Wanita itu tidak menyadari saat Jullian mendekat. Ia masih saja sibuk berjalan kesana-kemari mengedarkan bungkusan, yang kemudian di sadari oleh pria itu adalah nasi bungkus, kepada beberapa orang yang tersisa, termasuk penjual asongan, pengamen dan tukang ojek.
Saat nasi didalam kantongnya habis, Natasha kembali ke motornya, dan mengambil satu buah bungkusan besar lainnya, ia langsung terperanjat menemukan sosok Jullian berdiri di samping motornya sambil tersenyum.
"Waw." Katanya kagum.
Natasha menundukkan kepalanyanya, namun Jullian yang masih tidak percaya dengan apa yang dilihatnya saat ini tidak bisa mengalihkan pandangannya pada wanita itu.
"Aku tidak tahu kalau kamu melakukan hal ini."
Natasha tidak tertarik untuk menanggapi. Ia mengambil satu bungkusan besar yang tersisa lalu mulai berjalan menjauh meninggalkan Jullian yang segera mengejarnya.
"Hei, kukira tadi aku baru menolongmu dengan motor mogok." Katanya sambil mensejajarkan langkah kakinya dengan Natasha yang mulai terlihat buru-buru. Wanita itu menghentikan langkahnya dan menatap Jullian seakan ia lupa berterima kasih padanya.
"Oke, terima kasih. Ada lagi?" Tanyanya, seraya kembali berjalan, lalu mulai membagikan bungkusan nasi kepada orang-orang yang nongkrong di pinggir jalan, yang seperti sebelumnya, kebanyakan tuna wisma.
"Makasih, neng." Kata seorang pria tua bergigi ompong dengan sarung kumal dan topi hansip yang lusuh.
"Sama-sama, bapak.
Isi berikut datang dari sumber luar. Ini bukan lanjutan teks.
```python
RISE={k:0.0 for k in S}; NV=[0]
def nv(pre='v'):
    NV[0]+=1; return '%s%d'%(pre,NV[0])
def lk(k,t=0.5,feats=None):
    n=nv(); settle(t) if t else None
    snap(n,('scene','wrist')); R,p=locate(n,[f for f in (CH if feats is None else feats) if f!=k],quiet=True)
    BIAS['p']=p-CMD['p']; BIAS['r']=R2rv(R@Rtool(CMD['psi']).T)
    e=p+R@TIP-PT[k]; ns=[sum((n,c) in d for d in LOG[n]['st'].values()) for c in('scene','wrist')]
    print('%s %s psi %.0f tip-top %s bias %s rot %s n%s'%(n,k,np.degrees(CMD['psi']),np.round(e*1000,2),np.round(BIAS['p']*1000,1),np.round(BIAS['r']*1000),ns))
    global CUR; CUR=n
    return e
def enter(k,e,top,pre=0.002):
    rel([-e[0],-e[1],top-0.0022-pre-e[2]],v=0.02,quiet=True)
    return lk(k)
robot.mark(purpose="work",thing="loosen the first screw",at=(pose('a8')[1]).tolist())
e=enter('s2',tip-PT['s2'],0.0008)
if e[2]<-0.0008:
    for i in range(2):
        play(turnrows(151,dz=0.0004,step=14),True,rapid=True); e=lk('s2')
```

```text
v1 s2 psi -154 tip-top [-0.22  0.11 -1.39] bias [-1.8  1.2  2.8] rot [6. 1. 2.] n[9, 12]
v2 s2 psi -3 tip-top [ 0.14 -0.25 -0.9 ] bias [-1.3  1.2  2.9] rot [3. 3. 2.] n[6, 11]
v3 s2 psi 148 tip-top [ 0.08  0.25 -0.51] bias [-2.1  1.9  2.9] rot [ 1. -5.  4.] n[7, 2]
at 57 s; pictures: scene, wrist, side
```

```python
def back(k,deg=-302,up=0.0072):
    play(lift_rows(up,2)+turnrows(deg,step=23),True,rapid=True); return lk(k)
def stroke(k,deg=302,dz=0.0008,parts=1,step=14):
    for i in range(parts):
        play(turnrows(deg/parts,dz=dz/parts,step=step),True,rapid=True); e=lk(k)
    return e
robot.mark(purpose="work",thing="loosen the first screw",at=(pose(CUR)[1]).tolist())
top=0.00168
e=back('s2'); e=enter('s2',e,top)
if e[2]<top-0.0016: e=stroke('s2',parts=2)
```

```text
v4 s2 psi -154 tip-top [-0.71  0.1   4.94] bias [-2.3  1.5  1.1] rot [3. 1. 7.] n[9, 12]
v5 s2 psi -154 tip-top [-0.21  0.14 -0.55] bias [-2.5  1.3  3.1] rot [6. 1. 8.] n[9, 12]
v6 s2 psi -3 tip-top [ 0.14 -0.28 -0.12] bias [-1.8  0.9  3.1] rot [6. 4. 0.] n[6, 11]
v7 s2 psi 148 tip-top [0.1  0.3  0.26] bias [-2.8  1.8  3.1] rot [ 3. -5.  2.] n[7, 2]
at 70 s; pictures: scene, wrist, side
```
Semoga kenyang." Natasha tersenyum. Ia lalu beranjak menuju dua orang anak kecil yang meringkuk di ujung ruko beralaskan kardus tipis.
"Dek, ada nasi. Dimakan, ya." Katanya. Membagikan seorang satu untuk mereka yang tentu saja diterima mereka dengan senang hati.
Natasha berjalan semakin cepat, tanpa memedulikan Jullian yang mengekorinya, namun sepertinya Jullian sadar, maka ia menunggunya selesai dengan urusannya. Toh pada akhirnya wanita itu akan kembali menuju motornya.
Tebakan Jullian tepat. Tak sampai lima menit Natasha sudah kembali dan tanpa basa-basi ia langsung menaiki motornya, tanpa memperdulikan Jullian yang berdiri di depan motornya.
"Kamu setiap hari melakukan hal ini?" Tanyanya. Natasha menggeleng.
"Kadang-kadang." Balasnya pendek. Jullian mengangguk-angguk tanda mengerti sebelum ia memutuskan untuk bicara lagi.
"Menurutmu, kita akan bertemu lagi?" Tanyanya.
Dengan mata indahnya yang tiba-tiba menyipit mendengar ucapan pria itu, Natasha hanya tersenyum getir sebelum ia membalas ucapan pria itu.
"Kuharap tidak." Katanya.
Lalu dengan cepat ia berlalu meninggalkan Jullian yang masih terpaku menatap sosoknya yang mulai menghilang di telan kegelapan malam.
"Natasha..." Gumamnya, sambil tersenyum mengingat saat-saat wanita itu menyebutkan namanya sendiri.
"Aku pastikan kita akan bertemu lagi."